I have a long-standing relationship with Apple. I grew up with an Apple II+ from around 1981, and I used macs from the Macintosh 1MB (and several other along the way.)
Having said that I wouldn’t consider myself a Mac user per se. To start with I use many operating systems (XP, Linux and OS X mostly); they all have good things and bad things, and I’m fickle enough that at any point I’m happy to switch to the (momentarily) best choice for me.
What really gets to me though is that as far as design decisions (at least from the point of view of usability and compatibility) Apple makes some really good ones, and then does something really stupid to completely negate the advantage.
Example number 1:
On OS X, there is a search engine that searches through everything: inside files, email messages, etc. Great. But half of the time, the reason I’m searching that way is because I’m looking for another file in the same folder. But there’s not obvious way to find out where the file resides. I have found a work around: command-I will bring the “Get Info” window for it and you can then see the full path. But really: what I want is ctrl-click to bring a menu with “reveal in finder.”
Example number 2:
On OS X, searches can have selection criteria such as Kind, file size, etc. The other day, I noticed m disks were getting full, and my usual method is to search for really big files to delete. As it turns out, the search returns a list of the files that match the criterion (say file size bigger than 200MB.) That list has just three fields: Name, Kind, and Last Opened.

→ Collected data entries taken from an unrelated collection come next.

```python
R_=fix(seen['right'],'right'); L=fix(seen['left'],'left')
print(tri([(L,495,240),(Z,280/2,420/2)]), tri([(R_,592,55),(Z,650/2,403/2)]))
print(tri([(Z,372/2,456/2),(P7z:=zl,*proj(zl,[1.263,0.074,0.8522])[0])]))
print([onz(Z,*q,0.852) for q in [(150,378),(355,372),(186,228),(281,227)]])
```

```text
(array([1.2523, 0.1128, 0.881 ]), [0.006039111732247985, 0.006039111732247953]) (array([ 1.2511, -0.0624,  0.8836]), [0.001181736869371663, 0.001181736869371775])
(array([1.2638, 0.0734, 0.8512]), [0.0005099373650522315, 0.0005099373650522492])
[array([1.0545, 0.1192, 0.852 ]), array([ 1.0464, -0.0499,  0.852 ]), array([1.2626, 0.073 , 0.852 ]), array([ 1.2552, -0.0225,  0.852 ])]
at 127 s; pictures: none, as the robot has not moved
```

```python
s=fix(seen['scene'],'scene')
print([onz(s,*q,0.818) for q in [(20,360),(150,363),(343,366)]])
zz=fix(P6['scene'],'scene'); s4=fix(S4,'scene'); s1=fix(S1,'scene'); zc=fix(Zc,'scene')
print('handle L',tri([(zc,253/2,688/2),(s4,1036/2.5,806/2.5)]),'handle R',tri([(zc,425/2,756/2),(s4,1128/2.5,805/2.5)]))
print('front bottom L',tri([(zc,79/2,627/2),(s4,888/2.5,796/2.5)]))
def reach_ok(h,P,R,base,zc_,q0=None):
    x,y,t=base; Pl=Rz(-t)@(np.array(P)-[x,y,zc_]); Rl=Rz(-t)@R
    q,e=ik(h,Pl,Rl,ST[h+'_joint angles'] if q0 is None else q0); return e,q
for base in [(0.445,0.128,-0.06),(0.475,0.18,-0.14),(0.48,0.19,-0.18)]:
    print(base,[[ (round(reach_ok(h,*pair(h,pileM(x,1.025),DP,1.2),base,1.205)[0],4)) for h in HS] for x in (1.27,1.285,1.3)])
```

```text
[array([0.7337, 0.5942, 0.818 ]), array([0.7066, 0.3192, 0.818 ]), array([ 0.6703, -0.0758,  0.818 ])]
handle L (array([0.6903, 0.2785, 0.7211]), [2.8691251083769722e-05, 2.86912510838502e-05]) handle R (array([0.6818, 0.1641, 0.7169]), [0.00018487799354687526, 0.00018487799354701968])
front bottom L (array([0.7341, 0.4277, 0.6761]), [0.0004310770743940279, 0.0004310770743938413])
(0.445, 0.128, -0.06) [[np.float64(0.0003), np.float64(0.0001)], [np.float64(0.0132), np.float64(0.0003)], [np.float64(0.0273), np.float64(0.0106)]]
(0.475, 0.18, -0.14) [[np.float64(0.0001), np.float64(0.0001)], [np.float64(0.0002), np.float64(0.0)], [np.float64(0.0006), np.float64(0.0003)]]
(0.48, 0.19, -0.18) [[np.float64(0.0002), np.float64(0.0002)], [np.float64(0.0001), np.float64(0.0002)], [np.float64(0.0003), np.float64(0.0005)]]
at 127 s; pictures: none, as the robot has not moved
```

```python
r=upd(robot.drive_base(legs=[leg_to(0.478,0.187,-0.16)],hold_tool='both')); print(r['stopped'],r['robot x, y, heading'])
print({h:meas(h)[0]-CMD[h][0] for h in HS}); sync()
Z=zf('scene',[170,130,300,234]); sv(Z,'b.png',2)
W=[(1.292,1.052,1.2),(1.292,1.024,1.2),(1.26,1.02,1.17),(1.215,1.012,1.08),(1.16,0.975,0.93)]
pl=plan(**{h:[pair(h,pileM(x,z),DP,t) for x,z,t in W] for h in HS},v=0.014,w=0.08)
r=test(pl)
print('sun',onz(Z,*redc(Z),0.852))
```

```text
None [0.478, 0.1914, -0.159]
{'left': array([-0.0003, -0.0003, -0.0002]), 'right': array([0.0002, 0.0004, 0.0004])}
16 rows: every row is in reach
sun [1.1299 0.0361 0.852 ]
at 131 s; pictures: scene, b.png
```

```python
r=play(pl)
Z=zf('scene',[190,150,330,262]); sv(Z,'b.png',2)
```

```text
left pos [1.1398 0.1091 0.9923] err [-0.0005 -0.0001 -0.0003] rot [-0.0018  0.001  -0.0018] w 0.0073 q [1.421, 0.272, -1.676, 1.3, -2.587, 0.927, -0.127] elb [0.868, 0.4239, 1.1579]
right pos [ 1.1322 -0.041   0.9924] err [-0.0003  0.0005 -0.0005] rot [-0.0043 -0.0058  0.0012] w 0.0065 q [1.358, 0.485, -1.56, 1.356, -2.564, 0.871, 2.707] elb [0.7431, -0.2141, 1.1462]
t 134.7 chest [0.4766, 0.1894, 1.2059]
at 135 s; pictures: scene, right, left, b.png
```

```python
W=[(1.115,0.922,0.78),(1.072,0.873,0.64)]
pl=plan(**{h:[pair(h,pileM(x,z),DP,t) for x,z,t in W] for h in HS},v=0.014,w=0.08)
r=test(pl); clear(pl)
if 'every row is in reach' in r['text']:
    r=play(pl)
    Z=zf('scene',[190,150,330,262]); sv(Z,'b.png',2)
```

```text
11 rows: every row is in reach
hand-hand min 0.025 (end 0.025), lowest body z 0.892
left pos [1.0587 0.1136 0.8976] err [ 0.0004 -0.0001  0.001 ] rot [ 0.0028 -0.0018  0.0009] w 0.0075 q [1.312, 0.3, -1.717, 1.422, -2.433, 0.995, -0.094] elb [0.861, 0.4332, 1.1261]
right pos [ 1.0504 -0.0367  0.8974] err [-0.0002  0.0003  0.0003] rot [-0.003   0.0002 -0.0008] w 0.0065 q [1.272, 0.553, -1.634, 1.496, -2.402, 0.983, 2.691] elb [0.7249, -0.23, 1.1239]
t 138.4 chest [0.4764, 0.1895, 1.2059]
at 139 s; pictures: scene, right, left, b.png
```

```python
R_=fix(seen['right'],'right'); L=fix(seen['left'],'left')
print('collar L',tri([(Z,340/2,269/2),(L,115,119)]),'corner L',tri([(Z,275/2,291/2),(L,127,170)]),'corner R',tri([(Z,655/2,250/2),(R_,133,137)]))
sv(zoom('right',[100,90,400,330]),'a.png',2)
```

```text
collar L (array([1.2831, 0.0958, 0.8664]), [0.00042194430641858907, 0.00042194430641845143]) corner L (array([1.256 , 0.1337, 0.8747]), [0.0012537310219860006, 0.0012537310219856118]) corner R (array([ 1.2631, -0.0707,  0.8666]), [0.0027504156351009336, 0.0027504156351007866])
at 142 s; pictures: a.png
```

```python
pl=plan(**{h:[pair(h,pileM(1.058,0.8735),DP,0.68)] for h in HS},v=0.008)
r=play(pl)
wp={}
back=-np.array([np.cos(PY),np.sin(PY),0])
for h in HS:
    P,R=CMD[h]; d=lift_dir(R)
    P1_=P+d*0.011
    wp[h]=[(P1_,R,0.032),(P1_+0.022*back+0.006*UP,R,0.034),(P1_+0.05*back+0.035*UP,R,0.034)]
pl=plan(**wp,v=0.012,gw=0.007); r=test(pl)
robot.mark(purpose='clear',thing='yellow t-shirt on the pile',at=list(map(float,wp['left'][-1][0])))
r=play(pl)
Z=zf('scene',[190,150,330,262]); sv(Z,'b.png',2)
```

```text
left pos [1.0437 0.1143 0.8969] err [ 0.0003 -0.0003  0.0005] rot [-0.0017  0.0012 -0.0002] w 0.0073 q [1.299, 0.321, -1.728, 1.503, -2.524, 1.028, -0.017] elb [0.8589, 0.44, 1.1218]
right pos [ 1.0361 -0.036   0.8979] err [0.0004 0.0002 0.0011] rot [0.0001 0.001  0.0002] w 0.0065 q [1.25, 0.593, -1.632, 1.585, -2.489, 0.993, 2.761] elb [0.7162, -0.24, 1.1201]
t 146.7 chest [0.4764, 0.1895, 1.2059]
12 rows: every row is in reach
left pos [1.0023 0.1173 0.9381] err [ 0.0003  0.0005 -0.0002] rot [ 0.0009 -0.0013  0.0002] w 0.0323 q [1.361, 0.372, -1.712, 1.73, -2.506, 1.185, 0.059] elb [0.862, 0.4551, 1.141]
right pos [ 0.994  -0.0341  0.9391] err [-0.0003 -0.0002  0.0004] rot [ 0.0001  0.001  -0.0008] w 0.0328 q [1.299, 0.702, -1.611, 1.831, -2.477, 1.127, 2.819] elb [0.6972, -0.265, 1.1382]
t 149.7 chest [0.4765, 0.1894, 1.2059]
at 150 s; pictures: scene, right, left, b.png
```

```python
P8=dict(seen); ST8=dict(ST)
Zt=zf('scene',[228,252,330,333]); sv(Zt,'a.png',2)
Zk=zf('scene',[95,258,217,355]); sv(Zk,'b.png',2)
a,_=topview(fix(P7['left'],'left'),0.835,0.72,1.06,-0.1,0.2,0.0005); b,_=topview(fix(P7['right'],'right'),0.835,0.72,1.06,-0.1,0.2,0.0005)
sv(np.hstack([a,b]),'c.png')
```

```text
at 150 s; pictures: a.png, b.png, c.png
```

I’m after the size of the file you dummies. Why can’t I choose to display that field? It’s in every other window?
Example number 3:
I needed to make an audio CD from student work for an open day. I had to grab one file from an audio CD, and three files from a CD-rom. That, really, should be straightforward.
As it turns out, you have to bring these into iTunes. I really hate that because by default that populates my iTunes library (why would I want those in my library?) and by default they will be checked and will sync to my iPhone (once again, why would I want that on my iPhone.) So I uncheck those.
Now, to burn a disc, you need to make a playlist. (sigh…) Fine. But that won’t burn because they need to be checked. (Re-sigh…) Fine. Now when that’s done some time later, I need to remember to uncheck those again.
Example number 4:
iTunes sucks big hairy donkey danglies; we knew that, and Apple has a nasty habit of imposing it on the world. Not quite sure why really either because it as far as I understand them, it violates Apple’s own usability guidelines. But that’s by the by.
I’ve got an iPhone 3G 16GB. Fantastic phone, brilliant user interface design, love it.
I was until then quite happy to not use iTunes.
You need to activate the phone with iTunes. Why?
You need to use iTunes to sync anything: contacts, calendar, whatever. Whether that’s music or not. So I add one contact entry in the Contacts app, and to sync it to the phone, I have to launch iTunes and initiate a sync that will take forever and be a pain in the arse because it will try to sync everything including everything that’s now in iTunes and checked by default.
So let me ask you this: who in their right minds but Apple would make you do everything to do with their phone with a music application?
Apple: please just let me do what I want the way that I want with my hardware. The simple way was great, I’d like to keep it please.